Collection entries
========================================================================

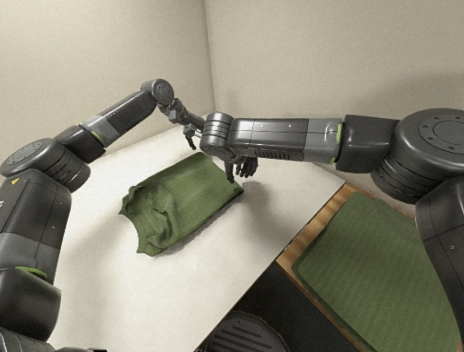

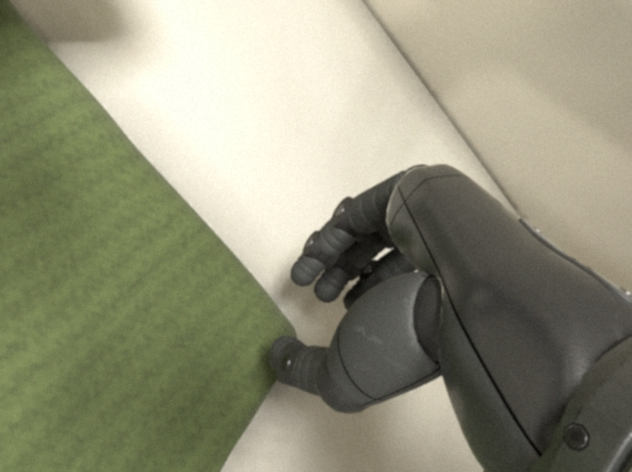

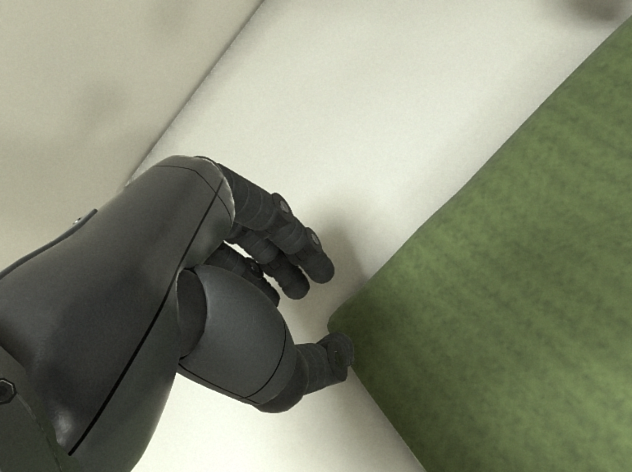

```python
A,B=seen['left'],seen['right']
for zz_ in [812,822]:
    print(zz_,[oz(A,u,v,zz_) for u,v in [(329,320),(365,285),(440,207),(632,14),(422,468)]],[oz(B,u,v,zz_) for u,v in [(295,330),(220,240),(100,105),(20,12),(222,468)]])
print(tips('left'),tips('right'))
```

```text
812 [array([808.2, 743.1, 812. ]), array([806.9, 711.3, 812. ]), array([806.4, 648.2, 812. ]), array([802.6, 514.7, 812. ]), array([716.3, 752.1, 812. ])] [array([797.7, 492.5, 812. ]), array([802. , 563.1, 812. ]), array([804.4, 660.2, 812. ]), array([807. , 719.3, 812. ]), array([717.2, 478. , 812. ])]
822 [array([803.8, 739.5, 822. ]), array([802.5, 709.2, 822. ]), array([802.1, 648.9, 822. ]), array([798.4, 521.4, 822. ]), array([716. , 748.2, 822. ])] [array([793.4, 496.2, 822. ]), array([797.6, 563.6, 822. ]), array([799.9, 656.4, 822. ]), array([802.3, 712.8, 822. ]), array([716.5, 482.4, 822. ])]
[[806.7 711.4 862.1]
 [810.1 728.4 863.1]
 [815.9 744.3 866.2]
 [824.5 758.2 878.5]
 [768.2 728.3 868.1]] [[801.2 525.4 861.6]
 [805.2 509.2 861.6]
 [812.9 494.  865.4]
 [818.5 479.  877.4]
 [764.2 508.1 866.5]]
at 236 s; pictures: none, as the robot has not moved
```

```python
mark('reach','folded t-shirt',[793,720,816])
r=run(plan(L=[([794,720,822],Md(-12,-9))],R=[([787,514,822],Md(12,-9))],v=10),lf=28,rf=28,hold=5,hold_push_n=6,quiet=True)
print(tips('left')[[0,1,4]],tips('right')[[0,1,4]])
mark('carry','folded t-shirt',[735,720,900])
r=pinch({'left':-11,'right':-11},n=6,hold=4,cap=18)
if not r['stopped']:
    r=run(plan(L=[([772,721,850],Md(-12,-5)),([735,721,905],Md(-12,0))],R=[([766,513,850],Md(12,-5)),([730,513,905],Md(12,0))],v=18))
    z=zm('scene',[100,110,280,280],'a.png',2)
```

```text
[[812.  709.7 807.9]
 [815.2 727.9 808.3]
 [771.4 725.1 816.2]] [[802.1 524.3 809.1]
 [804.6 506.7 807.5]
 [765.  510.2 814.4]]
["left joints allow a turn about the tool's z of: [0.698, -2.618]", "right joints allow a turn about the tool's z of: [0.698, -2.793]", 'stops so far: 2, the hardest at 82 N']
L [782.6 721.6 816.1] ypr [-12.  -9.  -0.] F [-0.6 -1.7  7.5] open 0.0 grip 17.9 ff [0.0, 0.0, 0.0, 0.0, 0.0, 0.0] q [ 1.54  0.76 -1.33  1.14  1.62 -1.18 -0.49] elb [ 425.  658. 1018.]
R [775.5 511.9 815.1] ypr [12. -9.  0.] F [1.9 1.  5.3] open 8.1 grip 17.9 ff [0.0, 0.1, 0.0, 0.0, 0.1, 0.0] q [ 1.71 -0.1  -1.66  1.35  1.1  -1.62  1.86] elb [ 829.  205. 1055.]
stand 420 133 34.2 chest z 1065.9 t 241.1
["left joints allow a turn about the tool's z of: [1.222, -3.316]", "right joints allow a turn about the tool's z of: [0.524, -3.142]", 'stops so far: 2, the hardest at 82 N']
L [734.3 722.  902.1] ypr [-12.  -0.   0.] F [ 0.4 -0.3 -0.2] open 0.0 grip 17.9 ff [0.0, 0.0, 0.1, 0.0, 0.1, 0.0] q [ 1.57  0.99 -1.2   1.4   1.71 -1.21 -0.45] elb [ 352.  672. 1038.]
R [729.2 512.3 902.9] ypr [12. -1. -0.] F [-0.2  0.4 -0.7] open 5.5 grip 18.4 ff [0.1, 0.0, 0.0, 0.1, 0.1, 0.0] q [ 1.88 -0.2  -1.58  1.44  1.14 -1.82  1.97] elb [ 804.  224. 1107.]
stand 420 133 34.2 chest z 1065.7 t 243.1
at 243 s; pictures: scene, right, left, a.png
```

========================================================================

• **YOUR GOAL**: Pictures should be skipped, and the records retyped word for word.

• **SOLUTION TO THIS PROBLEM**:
```python
A,B=seen['left'],seen['right']
for zz_ in [812,822]:
    print(zz_,[oz(A,u,v,zz_) for u,v in [(329,320),(365,285),(440,207),(632,14),(422,468)]],[oz(B,u,v,zz_) for u,v in [(295,330),(220,240),(100,105),(20,12),(222,468)]])
print(tips('left'),tips('right'))
```

```text
812 [array([808.2, 743.1, 812. ]), array([806.9, 711.3, 812. ]), array([806.4, 648.2, 812. ]), array([802.6, 514.7, 812. ]), array([716.3, 752.1, 812. ])] [array([797.7, 492.5, 812. ]), array([802. , 563.1, 812. ]), array([804.4, 660.2, 812. ]), array([807. , 719.3, 812. ]), array([717.2, 478. , 812. ])]
822 [array([803.8, 739.5, 822. ]), array([802.5, 709.2, 822. ]), array([802.1, 648.9, 822. ]), array([798.4, 521.4, 822. ]), array([716. , 748.2, 822. ])] [array([793.4, 496.2, 822. ]), array([797.6, 563.6, 822. ]), array([799.9, 656.4, 822. ]), array([802.3, 712.8, 822. ]), array([716.5, 482.4, 822. ])]
[[806.7 711.4 862.1]
 [810.1 728.4 863.1]
 [815.9 744.3 866.2]
 [824.5 758.2 878.5]
 [768.2 728.3 868.1]] [[801.2 525.4 861.6]
 [805.2 509.2 861.6]
 [812.9 494.  865.4]
 [818.5 479.  877.4]
 [764.2 508.1 866.5]]
at 236 s; pictures: none, as the robot has not moved
```

```python
mark('reach','folded t-shirt',[793,720,816])
r=run(plan(L=[([794,720,822],Md(-12,-9))],R=[([787,514,822],Md(12,-9))],v=10),lf=28,rf=28,hold=5,hold_push_n=6,quiet=True)
print(tips('left')[[0,1,4]],tips('right')[[0,1,4]])
mark('carry','folded t-shirt',[735,720,900])
r=pinch({'left':-11,'right':-11},n=6,hold=4,cap=18)
if not r['stopped']:
    r=run(plan(L=[([772,721,850],Md(-12,-5)),([735,721,905],Md(-12,0))],R=[([766,513,850],Md(12,-5)),([730,513,905],Md(12,0))],v=18))
    z=zm('scene',[100,110,280,280],'a.png',2)
```

```text
[[812.  709.7 807.9]
 [815.2 727.9 808.3]
 [771.4 725.1 816.2]] [[802.1 524.3 809.1]
 [804.6 506.7 807.5]
 [765.  510.2 814.4]]
["left joints allow a turn about the tool's z of: [0.698, -2.618]", "right joints allow a turn about the tool's z of: [0.698, -2.793]", 'stops so far: 2, the hardest at 82 N']
L [782.6 721.6 816.1] ypr [-12.  -9.  -0.] F [-0.6 -1.7  7.5] open 0.0 grip 17.9 ff [0.0, 0.0, 0.0, 0.0, 0.0, 0.0] q [ 1.54  0.76 -1.33  1.14  1.62 -1.18 -0.49] elb [ 425.  658. 1018.]
R [775.5 511.9 815.1] ypr [12. -9.  0.] F [1.9 1.  5.3] open 8.1 grip 17.9 ff [0.0, 0.1, 0.0, 0.0, 0.1, 0.0] q [ 1.71 -0.1  -1.66  1.35  1.1  -1.62  1.86] elb [ 829.  205. 1055.]
stand 420 133 34.2 chest z 1065.9 t 241.1
["left joints allow a turn about the tool's z of: [1.222, -3.316]", "right joints allow a turn about the tool's z of: [0.524, -3.142]", 'stops so far: 2, the hardest at 82 N']
L [734.3 722.  902.1] ypr [-12.  -0.   0.] F [ 0.4 -0.3 -0.2] open 0.0 grip 17.9 ff [0.0, 0.0, 0.1, 0.0, 0.1, 0.0] q [ 1.57  0.99 -1.2   1.4   1.71 -1.21 -0.45] elb [ 352.  672. 1038.]
R [729.2 512.3 902.9] ypr [12. -1. -0.] F [-0.2  0.4 -0.7] open 5.5 grip 18.4 ff [0.1, 0.0, 0.0, 0.1, 0.1, 0.0] q [ 1.88 -0.2  -1.58  1.44  1.14 -1.82  1.97] elb [ 804.  224. 1107.]
stand 420 133 34.2 chest z 1065.7 t 243.1
at 243 s; pictures: scene, right, left, a.png
```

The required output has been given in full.